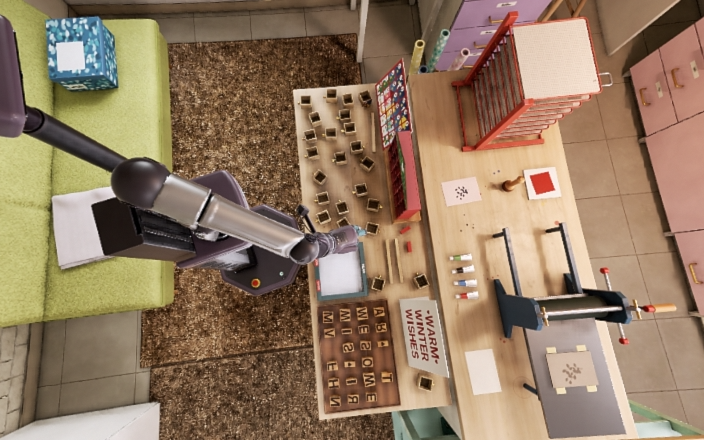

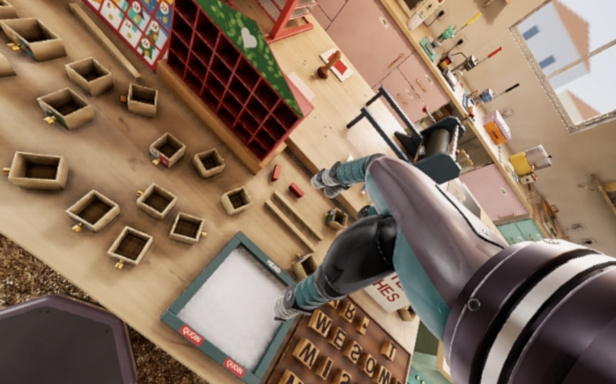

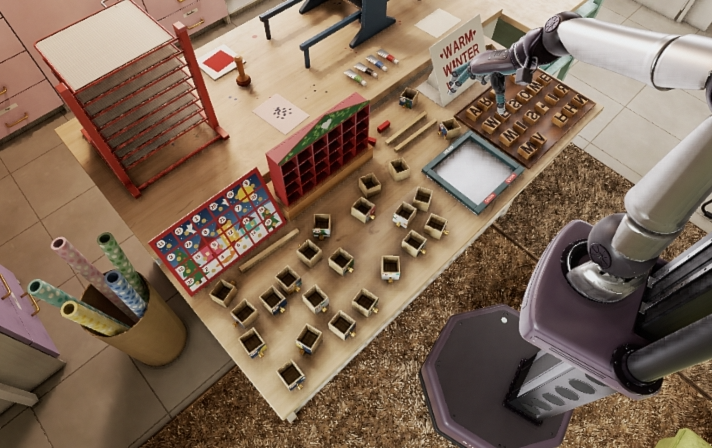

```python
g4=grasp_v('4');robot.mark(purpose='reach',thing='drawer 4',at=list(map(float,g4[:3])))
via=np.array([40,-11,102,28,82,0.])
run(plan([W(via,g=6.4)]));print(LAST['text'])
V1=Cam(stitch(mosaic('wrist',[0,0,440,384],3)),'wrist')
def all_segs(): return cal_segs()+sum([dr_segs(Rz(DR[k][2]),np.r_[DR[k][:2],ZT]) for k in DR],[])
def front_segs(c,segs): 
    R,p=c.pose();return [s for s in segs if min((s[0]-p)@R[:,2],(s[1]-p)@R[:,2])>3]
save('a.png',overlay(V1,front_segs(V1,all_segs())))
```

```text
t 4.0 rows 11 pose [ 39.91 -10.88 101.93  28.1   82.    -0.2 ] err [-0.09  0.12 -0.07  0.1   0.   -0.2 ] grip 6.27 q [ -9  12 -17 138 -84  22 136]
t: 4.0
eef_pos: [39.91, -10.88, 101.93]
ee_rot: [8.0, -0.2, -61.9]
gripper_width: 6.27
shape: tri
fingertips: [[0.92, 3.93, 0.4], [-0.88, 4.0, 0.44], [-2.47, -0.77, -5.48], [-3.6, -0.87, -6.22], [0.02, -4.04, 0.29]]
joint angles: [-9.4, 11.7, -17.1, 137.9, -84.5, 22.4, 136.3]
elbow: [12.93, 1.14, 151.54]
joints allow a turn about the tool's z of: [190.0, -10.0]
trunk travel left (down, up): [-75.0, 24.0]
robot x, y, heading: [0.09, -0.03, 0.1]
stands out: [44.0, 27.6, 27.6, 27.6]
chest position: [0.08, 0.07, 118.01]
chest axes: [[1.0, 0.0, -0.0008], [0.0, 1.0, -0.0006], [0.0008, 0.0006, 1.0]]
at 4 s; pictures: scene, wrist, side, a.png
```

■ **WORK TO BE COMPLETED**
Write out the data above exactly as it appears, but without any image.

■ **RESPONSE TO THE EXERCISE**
```python
g4=grasp_v('4');robot.mark(purpose='reach',thing='drawer 4',at=list(map(float,g4[:3])))
via=np.array([40,-11,102,28,82,0.])
run(plan([W(via,g=6.4)]));print(LAST['text'])
V1=Cam(stitch(mosaic('wrist',[0,0,440,384],3)),'wrist')
def all_segs(): return cal_segs()+sum([dr_segs(Rz(DR[k][2]),np.r_[DR[k][:2],ZT]) for k in DR],[])
def front_segs(c,segs): 
    R,p=c.pose();return [s for s in segs if min((s[0]-p)@R[:,2],(s[1]-p)@R[:,2])>3]
save('a.png',overlay(V1,front_segs(V1,all_segs())))
```

```text
t 4.0 rows 11 pose [ 39.91 -10.88 101.93  28.1   82.    -0.2 ] err [-0.09  0.12 -0.07  0.1   0.   -0.2 ] grip 6.27 q [ -9  12 -17 138 -84  22 136]
t: 4.0
eef_pos: [39.91, -10.88, 101.93]
ee_rot: [8.0, -0.2, -61.9]
gripper_width: 6.27
shape: tri
fingertips: [[0.92, 3.93, 0.4], [-0.88, 4.0, 0.44], [-2.47, -0.77, -5.48], [-3.6, -0.87, -6.22], [0.02, -4.04, 0.29]]
joint angles: [-9.4, 11.7, -17.1, 137.9, -84.5, 22.4, 136.3]
elbow: [12.93, 1.14, 151.54]
joints allow a turn about the tool's z of: [190.0, -10.0]
trunk travel left (down, up): [-75.0, 24.0]
robot x, y, heading: [0.09, -0.03, 0.1]
stands out: [44.0, 27.6, 27.6, 27.6]
chest position: [0.08, 0.07, 118.01]
chest axes: [[1.0, 0.0, -0.0008], [0.0, 1.0, -0.0006], [0.0008, 0.0006, 1.0]]
at 4 s; pictures: scene, wrist, side, a.png
```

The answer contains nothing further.